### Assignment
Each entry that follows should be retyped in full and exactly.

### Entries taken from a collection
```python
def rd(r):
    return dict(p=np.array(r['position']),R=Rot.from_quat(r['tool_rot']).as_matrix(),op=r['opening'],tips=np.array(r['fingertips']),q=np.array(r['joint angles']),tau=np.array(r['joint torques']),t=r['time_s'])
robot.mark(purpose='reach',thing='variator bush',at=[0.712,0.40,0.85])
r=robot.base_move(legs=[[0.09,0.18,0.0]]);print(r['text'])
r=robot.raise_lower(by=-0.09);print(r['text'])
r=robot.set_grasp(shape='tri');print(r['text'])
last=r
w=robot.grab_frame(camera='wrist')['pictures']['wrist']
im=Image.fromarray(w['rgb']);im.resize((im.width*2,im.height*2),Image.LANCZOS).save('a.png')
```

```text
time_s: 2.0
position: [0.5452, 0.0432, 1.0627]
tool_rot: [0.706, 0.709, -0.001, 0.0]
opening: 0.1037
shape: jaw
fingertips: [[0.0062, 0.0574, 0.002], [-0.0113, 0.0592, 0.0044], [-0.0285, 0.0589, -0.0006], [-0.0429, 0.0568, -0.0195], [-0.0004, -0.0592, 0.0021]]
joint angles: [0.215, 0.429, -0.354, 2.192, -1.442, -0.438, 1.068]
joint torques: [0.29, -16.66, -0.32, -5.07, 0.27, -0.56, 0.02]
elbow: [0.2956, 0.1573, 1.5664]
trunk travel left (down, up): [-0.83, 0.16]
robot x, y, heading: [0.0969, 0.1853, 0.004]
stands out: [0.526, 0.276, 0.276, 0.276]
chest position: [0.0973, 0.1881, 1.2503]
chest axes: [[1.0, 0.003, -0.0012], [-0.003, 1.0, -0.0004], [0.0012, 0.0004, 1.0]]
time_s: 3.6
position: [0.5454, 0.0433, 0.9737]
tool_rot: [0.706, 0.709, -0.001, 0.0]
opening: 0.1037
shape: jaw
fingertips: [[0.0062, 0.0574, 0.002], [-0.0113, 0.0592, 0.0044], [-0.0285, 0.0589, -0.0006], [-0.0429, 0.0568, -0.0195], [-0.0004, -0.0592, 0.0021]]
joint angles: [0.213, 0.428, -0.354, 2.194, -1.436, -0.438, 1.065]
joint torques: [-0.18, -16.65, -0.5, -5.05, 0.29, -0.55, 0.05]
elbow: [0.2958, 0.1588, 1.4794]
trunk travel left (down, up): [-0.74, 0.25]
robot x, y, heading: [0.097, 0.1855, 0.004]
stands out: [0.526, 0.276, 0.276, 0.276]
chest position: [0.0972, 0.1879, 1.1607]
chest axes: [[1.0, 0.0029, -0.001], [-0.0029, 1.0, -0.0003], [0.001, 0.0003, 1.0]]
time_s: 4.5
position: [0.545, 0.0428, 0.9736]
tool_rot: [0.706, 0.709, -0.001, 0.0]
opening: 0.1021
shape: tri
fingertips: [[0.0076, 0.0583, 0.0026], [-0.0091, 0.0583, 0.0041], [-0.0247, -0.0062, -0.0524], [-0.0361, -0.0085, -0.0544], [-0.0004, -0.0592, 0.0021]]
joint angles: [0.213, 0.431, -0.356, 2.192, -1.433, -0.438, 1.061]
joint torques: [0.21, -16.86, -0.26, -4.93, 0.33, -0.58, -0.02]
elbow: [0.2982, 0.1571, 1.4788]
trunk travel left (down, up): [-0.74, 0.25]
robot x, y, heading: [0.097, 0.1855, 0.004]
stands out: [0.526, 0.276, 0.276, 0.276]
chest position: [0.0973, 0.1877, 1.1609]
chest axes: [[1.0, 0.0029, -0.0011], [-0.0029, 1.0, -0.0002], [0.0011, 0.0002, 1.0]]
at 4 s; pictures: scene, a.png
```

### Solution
```python
def rd(r):
    return dict(p=np.array(r['position']),R=Rot.from_quat(r['tool_rot']).as_matrix(),op=r['opening'],tips=np.array(r['fingertips']),q=np.array(r['joint angles']),tau=np.array(r['joint torques']),t=r['time_s'])
robot.mark(purpose='reach',thing='variator bush',at=[0.712,0.40,0.85])
r=robot.base_move(legs=[[0.09,0.18,0.0]]);print(r['text'])
r=robot.raise_lower(by=-0.09);print(r['text'])
r=robot.set_grasp(shape='tri');print(r['text'])
last=r
w=robot.grab_frame(camera='wrist')['pictures']['wrist']
im=Image.fromarray(w['rgb']);im.resize((im.width*2,im.height*2),Image.LANCZOS).save('a.png')
```

```text
time_s: 2.0
position: [0.5452, 0.0432, 1.0627]
tool_rot: [0.706, 0.709, -0.001, 0.0]
opening: 0.1037
shape: jaw
fingertips: [[0.0062, 0.0574, 0.002], [-0.0113, 0.0592, 0.0044], [-0.0285, 0.0589, -0.0006], [-0.0429, 0.0568, -0.0195], [-0.0004, -0.0592, 0.0021]]
joint angles: [0.215, 0.429, -0.354, 2.192, -1.442, -0.438, 1.068]
joint torques: [0.29, -16.66, -0.32, -5.07, 0.27, -0.56, 0.02]
elbow: [0.2956, 0.1573, 1.5664]
trunk travel left (down, up): [-0.83, 0.16]
robot x, y, heading: [0.0969, 0.1853, 0.004]
stands out: [0.526, 0.276, 0.276, 0.276]
chest position: [0.0973, 0.1881, 1.2503]
chest axes: [[1.0, 0.003, -0.0012], [-0.003, 1.0, -0.0004], [0.0012, 0.0004, 1.0]]
time_s: 3.6
position: [0.5454, 0.0433, 0.9737]
tool_rot: [0.706, 0.709, -0.001, 0.0]
opening: 0.1037
shape: jaw
fingertips: [[0.0062, 0.0574, 0.002], [-0.0113, 0.0592, 0.0044], [-0.0285, 0.0589, -0.0006], [-0.0429, 0.0568, -0.0195], [-0.0004, -0.0592, 0.0021]]
joint angles: [0.213, 0.428, -0.354, 2.194, -1.436, -0.438, 1.065]
joint torques: [-0.18, -16.65, -0.5, -5.05, 0.29, -0.55, 0.05]
elbow: [0.2958, 0.1588, 1.4794]
trunk travel left (down, up): [-0.74, 0.25]
robot x, y, heading: [0.097, 0.1855, 0.004]
stands out: [0.526, 0.276, 0.276, 0.276]
chest position: [0.0972, 0.1879, 1.1607]
chest axes: [[1.0, 0.0029, -0.001], [-0.0029, 1.0, -0.0003], [0.001, 0.0003, 1.0]]
time_s: 4.5
position: [0.545, 0.0428, 0.9736]
tool_rot: [0.706, 0.709, -0.001, 0.0]
opening: 0.1021
shape: tri
fingertips: [[0.0076, 0.0583, 0.0026], [-0.0091, 0.0583, 0.0041], [-0.0247, -0.0062, -0.0524], [-0.0361, -0.0085, -0.0544], [-0.0004, -0.0592, 0.0021]]
joint angles: [0.213, 0.431, -0.356, 2.192, -1.433, -0.438, 1.061]
joint torques: [0.21, -16.86, -0.26, -4.93, 0.33, -0.58, -0.02]
elbow: [0.2982, 0.1571, 1.4788]
trunk travel left (down, up): [-0.74, 0.25]
robot x, y, heading: [0.097, 0.1855, 0.004]
stands out: [0.526, 0.276, 0.276, 0.276]
chest position: [0.0973, 0.1877, 1.1609]
chest axes: [[1.0, 0.0029, -0.0011], [-0.0029, 1.0, -0.0002], [0.0011, 0.0002, 1.0]]
at 4 s; pictures: scene, a.png
```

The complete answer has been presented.